We cleaned the text, removed timestamps, and built a Python evaluation script using difflib to find the exact number of replaced, missed, and inserted words.

import difflib

def calculate_wer(reference_words, asr_words):
    matcher = difflib.SequenceMatcher(None, reference_words, asr_words)
    errors = 0
    for tag, i1, i2, j1, j2 in matcher.get_opcodes():
        if tag != 'equal':
            # Count substitutions, deletions, and insertions
            errors += max(i2 - i1, j2 - j1)
    return errors / len(reference_words)

We also ran the text through spaCy to analyze the parts of speech where errors occurred most often.

The overall results are highly encouraging. Across all testimonies, we saw a mean Word Error Rate of 15.28 percent. Over 90 percent of the testimonies hit an error rate of 25 percent or lower. In the speech recognition world, anything under 20 percent is considered quite good for conversational speech.

The Errors That Are Not Actually Errors

Holocaust testimonies are unscripted and highly emotional. Survivors pause, stutter, and cry. Our human transcription guidelines prioritize verbatim accuracy. A human transcriber writes down every “um” and explicitly marks interrupted speech.

Whisper does the exact opposite. It is optimized for readability. When a survivor says, “I was, I mean, we were,” Whisper will often just output “we were.”

When we looked at the data, missing filler words and cleaned-up interruptions accounted for a massive portion of the supposed errors. Whisper systematically dropped words like “uh” (nearly 5,000 times) and “um” (over 1,100 times). The model accurately understood the speech but formatted it for a clean reading experience rather than forensic archival preservation.
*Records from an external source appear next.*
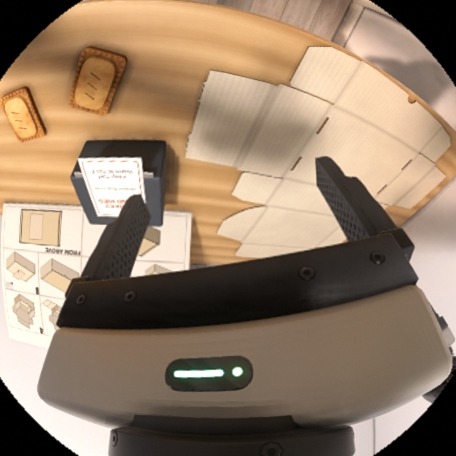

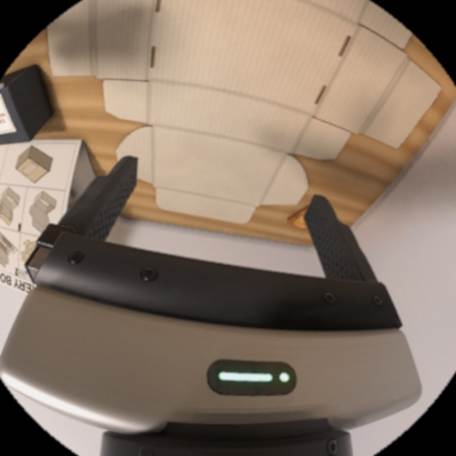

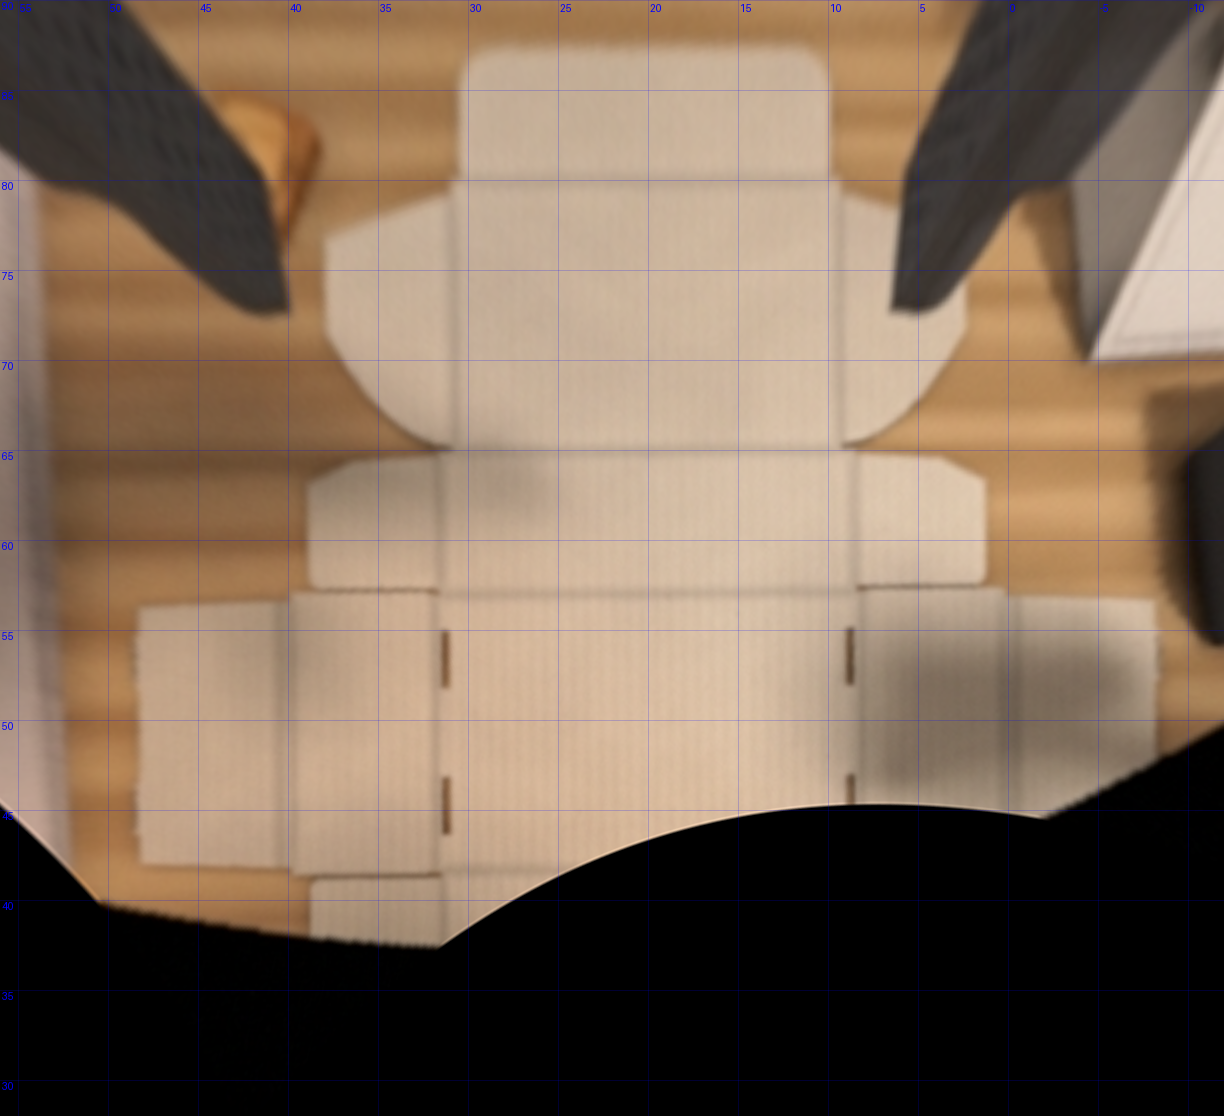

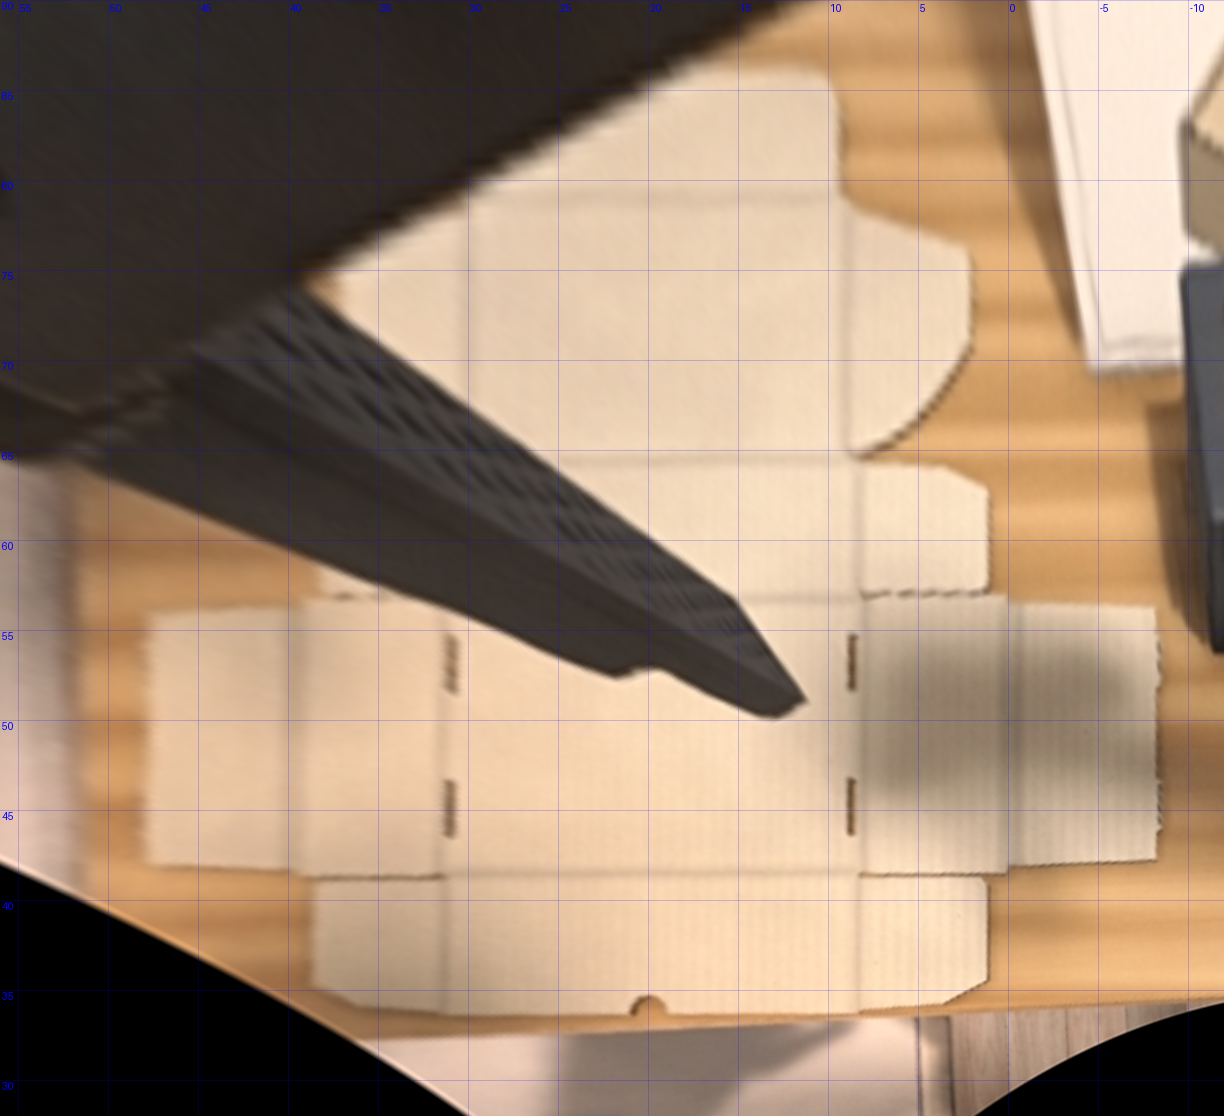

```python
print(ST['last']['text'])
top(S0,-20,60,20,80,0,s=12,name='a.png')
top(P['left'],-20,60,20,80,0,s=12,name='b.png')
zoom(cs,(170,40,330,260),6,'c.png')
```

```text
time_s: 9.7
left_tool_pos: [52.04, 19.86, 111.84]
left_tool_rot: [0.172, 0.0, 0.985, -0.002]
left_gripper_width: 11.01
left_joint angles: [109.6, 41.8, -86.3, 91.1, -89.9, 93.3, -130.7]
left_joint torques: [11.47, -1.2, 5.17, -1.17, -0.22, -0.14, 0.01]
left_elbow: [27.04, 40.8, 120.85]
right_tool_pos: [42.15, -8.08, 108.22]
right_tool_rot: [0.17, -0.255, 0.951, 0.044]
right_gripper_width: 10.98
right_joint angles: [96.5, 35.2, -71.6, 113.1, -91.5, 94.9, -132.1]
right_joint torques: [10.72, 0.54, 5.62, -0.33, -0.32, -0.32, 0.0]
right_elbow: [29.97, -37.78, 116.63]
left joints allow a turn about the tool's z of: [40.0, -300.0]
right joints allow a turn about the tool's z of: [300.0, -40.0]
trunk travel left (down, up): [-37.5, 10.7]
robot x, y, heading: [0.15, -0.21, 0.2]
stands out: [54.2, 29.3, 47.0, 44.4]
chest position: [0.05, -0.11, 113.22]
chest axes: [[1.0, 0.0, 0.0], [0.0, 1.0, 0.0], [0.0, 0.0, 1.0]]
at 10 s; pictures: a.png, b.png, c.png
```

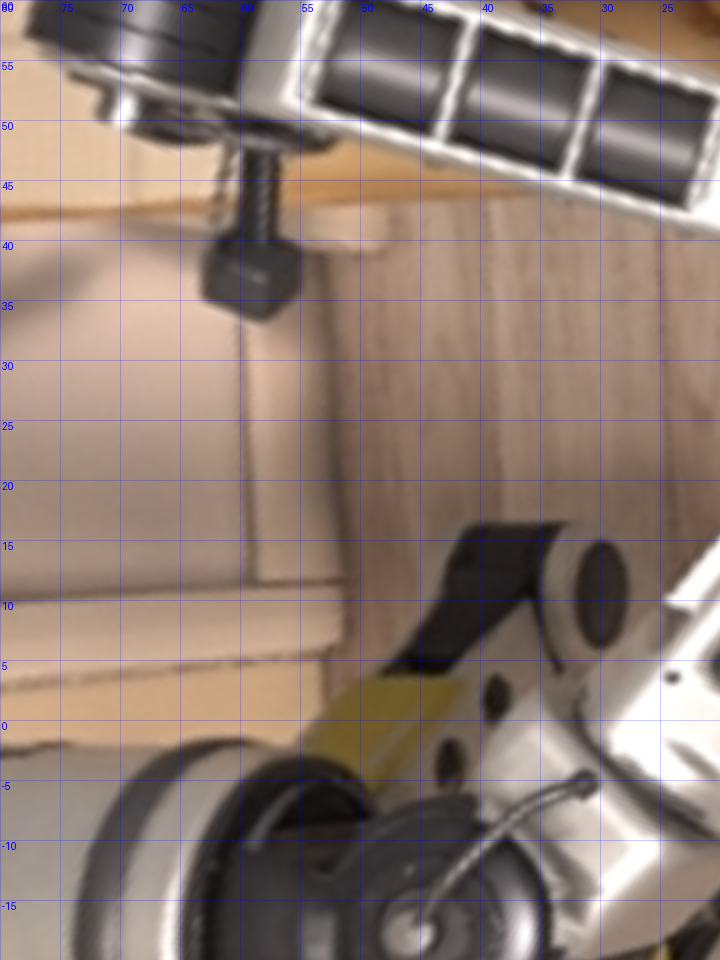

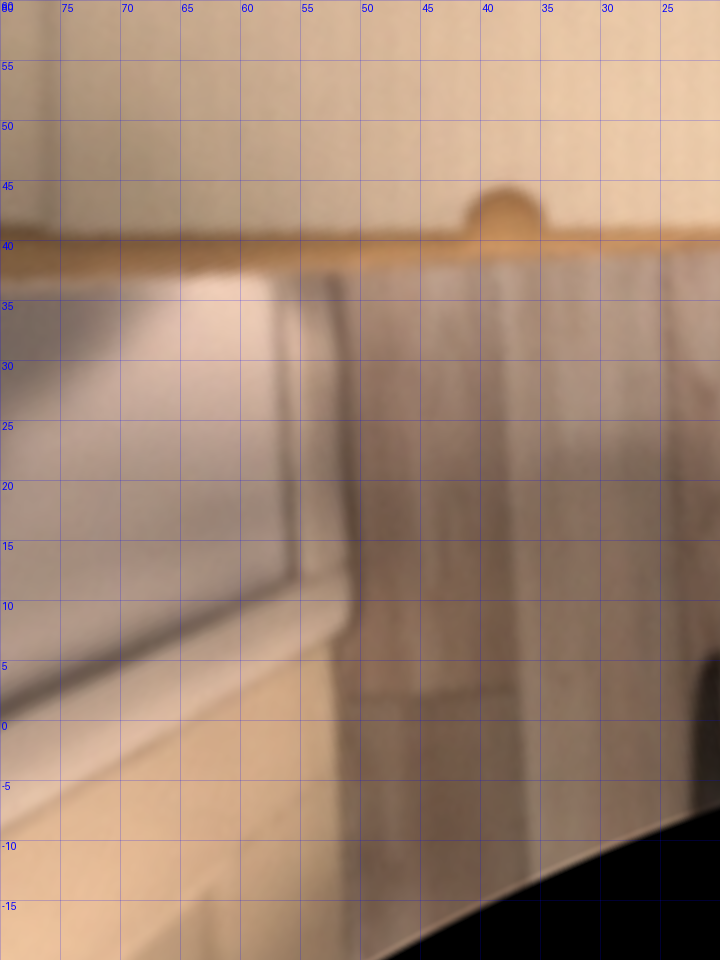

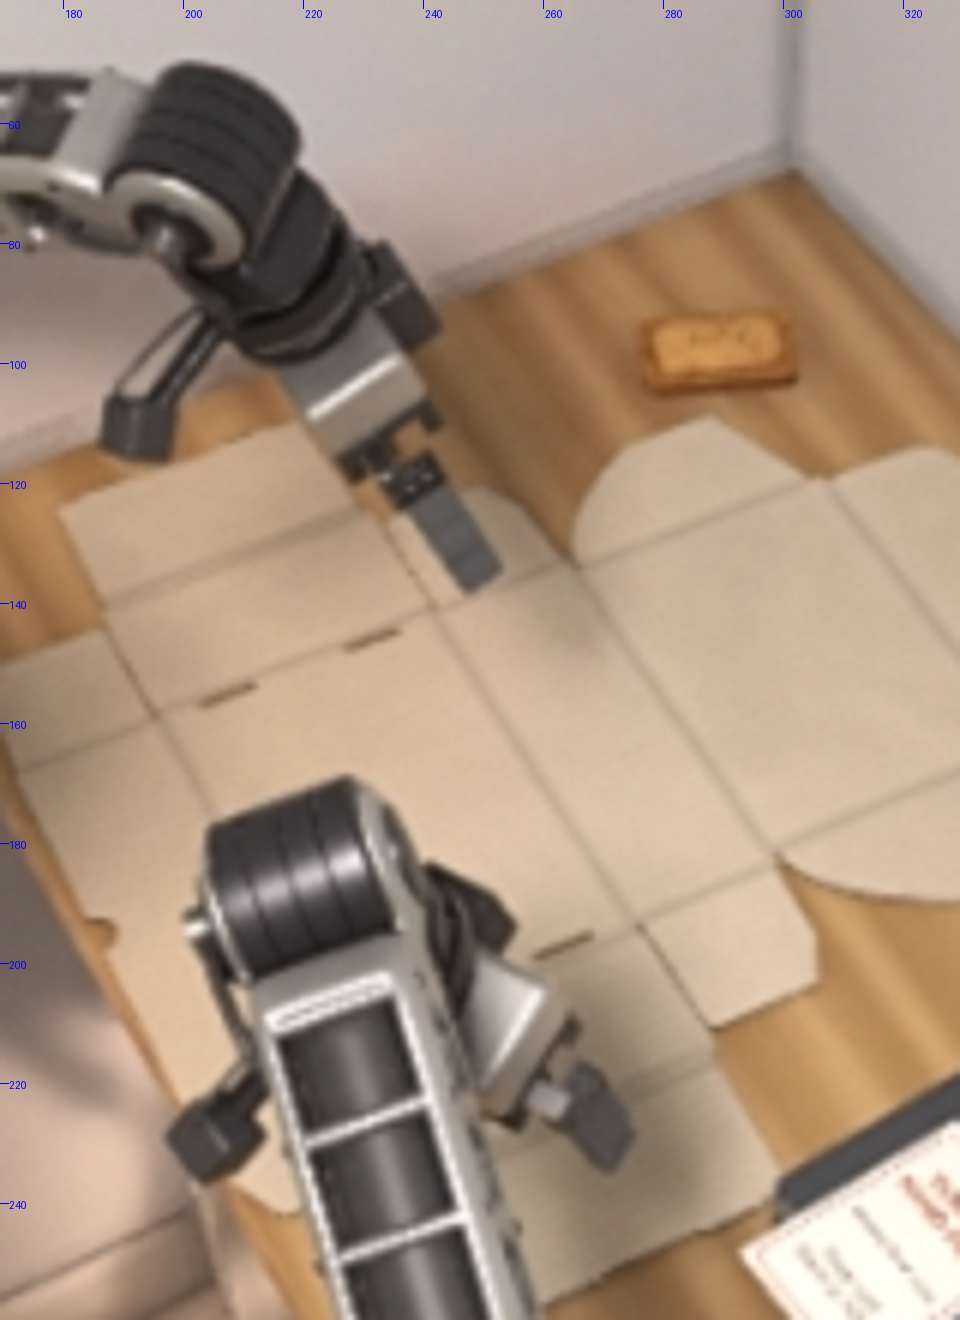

The Ladino Problem and Orthographic Erasure

Things get complicated with heritage languages. Ladino, or Judeo-Spanish, lacks a dedicated Whisper model. We tested our Ladino testimonies using Whisper’s standard Spanish model. The error rate spiked to over 80 percent, but the audio recognition was not actually failing.

Whisper correctly recognized the spoken words but automatically normalized the text into modern Spanish spelling. For example, a Ladino speaker says “katorze” (fourteen) and Whisper outputs “catorce.” Phonetically, it is accurate. Culturally and orthographically, it erases the distinct Judeo-Spanish spelling conventions.

Specialized Models for Hebrew and Yiddish

For Hebrew and Yiddish, the base Whisper model struggles with the script and historical vocabulary. We swapped it out for specialized, fine-tuned models from the ivrit-ai project.

The Hebrew model handled historical dates, specific place names like Subotica, and natural speech patterns beautifully. The Word Error Rate dropped to a highly usable 13 percent.

Yiddish presented a different challenge. The ivrit-ai model is trained largely on modern Hasidic audio and spelling conventions. The Fortunoff Archive uses the standard YIVO spelling rules. The output from the model was semantically correct but orthographically wrong for our specific archival needs. We are currently exploring resolving this by passing the raw transcripts through Gemini 3.1 Pro, which is prompted to convert the Hasidic spelling rules into YIVO rules, which improved.

Building a Better Pipeline

Whisper is absolutely viable for large-scale oral history transcription. It can drastically cut human transcription time and serve as a highly accurate first draft. However, you cannot just point an archive at an API and expect perfect historical fidelity.

If you are working with historical audiovisual materials, you need a structured pipeline:

• Run automatic language detection first to route your audio to the correct model.
• Use fine-tuned models for heritage languages whenever they are available.
• Build post-processing scripts to restore verbatim disfluencies or correct standardized spelling conventions.

The baseline technology is incredibly capable today. It just requires domain expertise to ensure we accurately preserve the linguistic heritage embedded in these testimonies.